Many of us are taking more responsibility for the financial affairs of our elderly parents. Some of our parents are now unable to monitor fully their investments and interact with their advisor effectively. The reasons are various, including visual impairments, physical impairments, dementia, or the loss of a spouse who handled the finances.
In the case of dementia, the need for the children to get involved can sneak up on everyone. In one case, the surviving spouse had for years been highly organized and was always on top of household financial matters. But as he got into his mid-80s, he started having more and more trouble sorting through his mail, filing his various financial statements, and throwing out unsolicited requests from nonprofits. Tasks that used to take him an hour started to take half a day, if not more. Soon piles of paper covered the den couch and table tops. Even financially competent parents are not going to stay financially competent forever.
While the specifics of when and how you get involved overseeing a parent’s financial affairs are highly situational, the issues you will need to investigate are not. The purpose of this blog post is to frame the issues you need to assess. In future blog posts, I will take these topics and share insight and options you have for addressing them.
When you get involved helping to manage the financial affairs of your parents, you will likely need to spend time on some or all of the following eight topics:
1. Investment portfolio. They are likely to have multiple investment accounts spread across a number of different financial institutions. Getting a bird’s-eye view of the investment portfolio is the first order of business so that you can understand how both the taxable and retirement accounts have been invested. Issues you may find include: excessive fees for actively managed mutual funds, large single stock positions, and inconsistency between the portfolio asset allocation and the likely drawdowns from the accounts.
2. Required minimum distributions. When you turn 70 ½, Federal law requires that you start taking what are called required minimum distributions (RMD) from your retirement accounts, i.e., your IRA and 401(k) accounts. Not only do you need to confirm that your parents have been taking these distributions, which are subject to complicated IRS rules, but also that they are taking the money from the right accounts.
3. Insurance. It is not uncommon to find elderly parents who have accumulated a complicated portfolio of different insurance products: life insurance, disability insurance, long-term care insurance, liability insurance, and auto and home insurance. Often times, the agents they bought these products from have long since retired. Understanding what they have in place, which may have made sense years ago when the products were first purchased, can form the basis for figuring out what should stay, what should go, and what needs to be modified.

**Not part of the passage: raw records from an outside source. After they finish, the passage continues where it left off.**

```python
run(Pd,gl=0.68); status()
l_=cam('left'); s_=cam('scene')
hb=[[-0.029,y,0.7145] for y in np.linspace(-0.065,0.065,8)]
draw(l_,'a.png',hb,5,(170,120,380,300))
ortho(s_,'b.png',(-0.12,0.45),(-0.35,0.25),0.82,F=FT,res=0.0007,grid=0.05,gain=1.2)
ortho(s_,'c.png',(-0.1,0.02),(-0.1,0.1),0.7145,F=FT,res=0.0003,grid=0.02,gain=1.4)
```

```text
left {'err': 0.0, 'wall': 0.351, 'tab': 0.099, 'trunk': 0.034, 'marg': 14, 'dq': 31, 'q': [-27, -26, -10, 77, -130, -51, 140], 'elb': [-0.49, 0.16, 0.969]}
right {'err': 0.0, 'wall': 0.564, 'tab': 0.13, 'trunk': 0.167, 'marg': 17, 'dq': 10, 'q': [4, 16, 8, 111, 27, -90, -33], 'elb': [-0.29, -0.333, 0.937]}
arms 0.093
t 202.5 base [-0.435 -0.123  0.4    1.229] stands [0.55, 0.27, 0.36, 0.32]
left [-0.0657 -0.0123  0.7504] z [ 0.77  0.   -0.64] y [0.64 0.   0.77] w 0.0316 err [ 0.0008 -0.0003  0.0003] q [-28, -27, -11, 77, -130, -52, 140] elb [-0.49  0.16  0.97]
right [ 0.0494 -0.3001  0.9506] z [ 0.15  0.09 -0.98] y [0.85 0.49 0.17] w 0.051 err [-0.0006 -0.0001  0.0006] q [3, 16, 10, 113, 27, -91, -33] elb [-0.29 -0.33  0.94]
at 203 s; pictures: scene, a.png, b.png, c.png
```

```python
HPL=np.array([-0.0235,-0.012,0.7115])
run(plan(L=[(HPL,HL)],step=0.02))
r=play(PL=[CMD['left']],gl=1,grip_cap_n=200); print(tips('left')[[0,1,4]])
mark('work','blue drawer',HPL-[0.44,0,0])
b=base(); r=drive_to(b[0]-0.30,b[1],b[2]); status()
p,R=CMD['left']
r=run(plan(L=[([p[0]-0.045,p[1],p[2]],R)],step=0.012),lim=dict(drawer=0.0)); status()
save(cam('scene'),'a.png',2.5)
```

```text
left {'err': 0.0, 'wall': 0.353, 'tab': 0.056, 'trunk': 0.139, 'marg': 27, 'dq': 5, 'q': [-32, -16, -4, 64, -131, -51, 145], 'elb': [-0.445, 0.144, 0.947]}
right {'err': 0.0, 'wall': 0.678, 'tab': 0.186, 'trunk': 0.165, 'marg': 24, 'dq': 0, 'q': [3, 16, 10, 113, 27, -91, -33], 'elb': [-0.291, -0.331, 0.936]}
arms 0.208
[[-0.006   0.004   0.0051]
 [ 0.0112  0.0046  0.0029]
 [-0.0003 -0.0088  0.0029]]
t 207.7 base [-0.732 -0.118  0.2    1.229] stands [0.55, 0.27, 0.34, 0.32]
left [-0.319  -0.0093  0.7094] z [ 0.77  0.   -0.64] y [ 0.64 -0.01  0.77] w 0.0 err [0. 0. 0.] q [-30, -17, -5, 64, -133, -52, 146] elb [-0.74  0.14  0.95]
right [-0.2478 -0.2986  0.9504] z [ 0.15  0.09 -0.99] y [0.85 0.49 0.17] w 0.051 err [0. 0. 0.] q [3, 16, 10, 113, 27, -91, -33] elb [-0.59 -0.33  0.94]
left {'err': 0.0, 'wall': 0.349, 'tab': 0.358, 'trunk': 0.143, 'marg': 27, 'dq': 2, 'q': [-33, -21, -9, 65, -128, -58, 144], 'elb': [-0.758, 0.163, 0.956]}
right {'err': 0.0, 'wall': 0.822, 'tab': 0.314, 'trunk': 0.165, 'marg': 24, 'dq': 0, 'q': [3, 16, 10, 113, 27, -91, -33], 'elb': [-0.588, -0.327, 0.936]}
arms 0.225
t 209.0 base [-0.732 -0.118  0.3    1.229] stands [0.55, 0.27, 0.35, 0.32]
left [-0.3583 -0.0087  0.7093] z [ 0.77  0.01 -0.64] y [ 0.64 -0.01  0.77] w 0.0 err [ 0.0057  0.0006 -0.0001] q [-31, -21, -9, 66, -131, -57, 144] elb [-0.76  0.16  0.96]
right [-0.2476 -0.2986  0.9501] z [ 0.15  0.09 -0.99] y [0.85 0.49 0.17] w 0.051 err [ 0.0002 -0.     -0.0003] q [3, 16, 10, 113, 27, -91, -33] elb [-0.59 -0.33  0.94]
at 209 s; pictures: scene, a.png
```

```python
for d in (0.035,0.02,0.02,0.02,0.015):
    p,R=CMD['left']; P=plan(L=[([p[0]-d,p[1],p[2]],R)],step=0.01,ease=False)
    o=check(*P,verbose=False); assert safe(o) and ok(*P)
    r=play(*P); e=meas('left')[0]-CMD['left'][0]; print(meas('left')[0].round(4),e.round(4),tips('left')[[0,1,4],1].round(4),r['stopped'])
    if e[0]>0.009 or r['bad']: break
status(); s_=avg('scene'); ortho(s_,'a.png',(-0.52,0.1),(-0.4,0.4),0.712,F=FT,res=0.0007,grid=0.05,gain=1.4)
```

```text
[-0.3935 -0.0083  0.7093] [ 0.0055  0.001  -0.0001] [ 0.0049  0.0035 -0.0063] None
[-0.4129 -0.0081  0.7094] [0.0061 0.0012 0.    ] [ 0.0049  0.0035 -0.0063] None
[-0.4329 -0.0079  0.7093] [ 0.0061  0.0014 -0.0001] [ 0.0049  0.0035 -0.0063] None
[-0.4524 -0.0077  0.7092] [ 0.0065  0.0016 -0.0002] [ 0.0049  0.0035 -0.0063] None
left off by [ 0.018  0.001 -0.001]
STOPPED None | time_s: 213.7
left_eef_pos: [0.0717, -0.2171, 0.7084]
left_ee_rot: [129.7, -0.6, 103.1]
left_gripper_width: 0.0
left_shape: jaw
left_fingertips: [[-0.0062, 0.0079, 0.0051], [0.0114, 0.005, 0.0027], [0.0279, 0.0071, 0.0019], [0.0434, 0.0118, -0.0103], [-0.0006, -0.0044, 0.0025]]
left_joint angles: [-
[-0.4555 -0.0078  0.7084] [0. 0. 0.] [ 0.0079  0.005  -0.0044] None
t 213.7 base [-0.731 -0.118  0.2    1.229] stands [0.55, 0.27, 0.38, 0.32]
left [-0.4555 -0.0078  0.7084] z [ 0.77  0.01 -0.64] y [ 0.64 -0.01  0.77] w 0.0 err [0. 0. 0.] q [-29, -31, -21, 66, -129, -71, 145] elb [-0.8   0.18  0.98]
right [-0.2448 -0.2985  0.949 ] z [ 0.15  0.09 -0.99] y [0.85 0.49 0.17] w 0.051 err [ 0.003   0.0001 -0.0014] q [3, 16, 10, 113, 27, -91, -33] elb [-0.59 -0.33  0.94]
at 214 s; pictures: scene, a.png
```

4. Bill paying. Making changes to who and how bills get paid can be a particularly sensitive topic because many elderly parents see bill paying as a way of maintaining control. There are ways to partner up with parents on this fraught topic so that they feel a sense of control, while at the same time, the children can be assured that the bills are being paid and that there are no unauthorized leakages from the accounts.
5. Debt. Neither good nor bad: it all depends on the situation and circumstances. For example, if your parents will have a large estate with a lot of low cost basis assets, then it may make sense for them to take on additional debt to finance living expenses, gifts to grandchildren or philanthropy in their lifetimes rather than selling low cost basis assets and incurring capital gains taxes.
6. Account titles and beneficiaries. It is something you need to be aware of because most of the time they are out of date and will cause a lot of headaches if not corrected before your parents pass.
7. Essential documents. There are three important documents that you need to make sure your parents have in place: a power of attorney, a health care proxy, and a will. If your parents have recently moved to a different state to be near relatives or moved into an assisted living facility, they will need new wills and perhaps will need to add revocable trusts to their estate plan.
8. Working with your parent’s advisor team. Your parents are likely to have long standing relationships with many different advisors: the accountant who prepares their taxes, the lawyer who drafted their will and perhaps a trust, the financial advisor they turned to for investment advice. It is likely, however, that some of the people on the team have inherited the account from colleagues who have since retired. You will need to take a fresh look at how much care is given to your parent’s account and how effectively the team is working together.
DISCLAIMER: This information is not intended to provide legal or accounting advice, or to address specific situations. Please consult with your legal or tax advisor to supplement and verify what you learn here. This is presented for informational or educational purposes only and does not constitute a recommendation to buy/sell any security investment or other product, nor is this an offer or a solicitation of an offer to buy/sell any security investment or other product. Any opinion or estimate constitutes that of the writer only, and is subject to change without notice. The above may contain information obtained from sources believed to be reliable. No guarantees are made about the accuracy or completeness of information provided. Past performance is no guarantee of future results.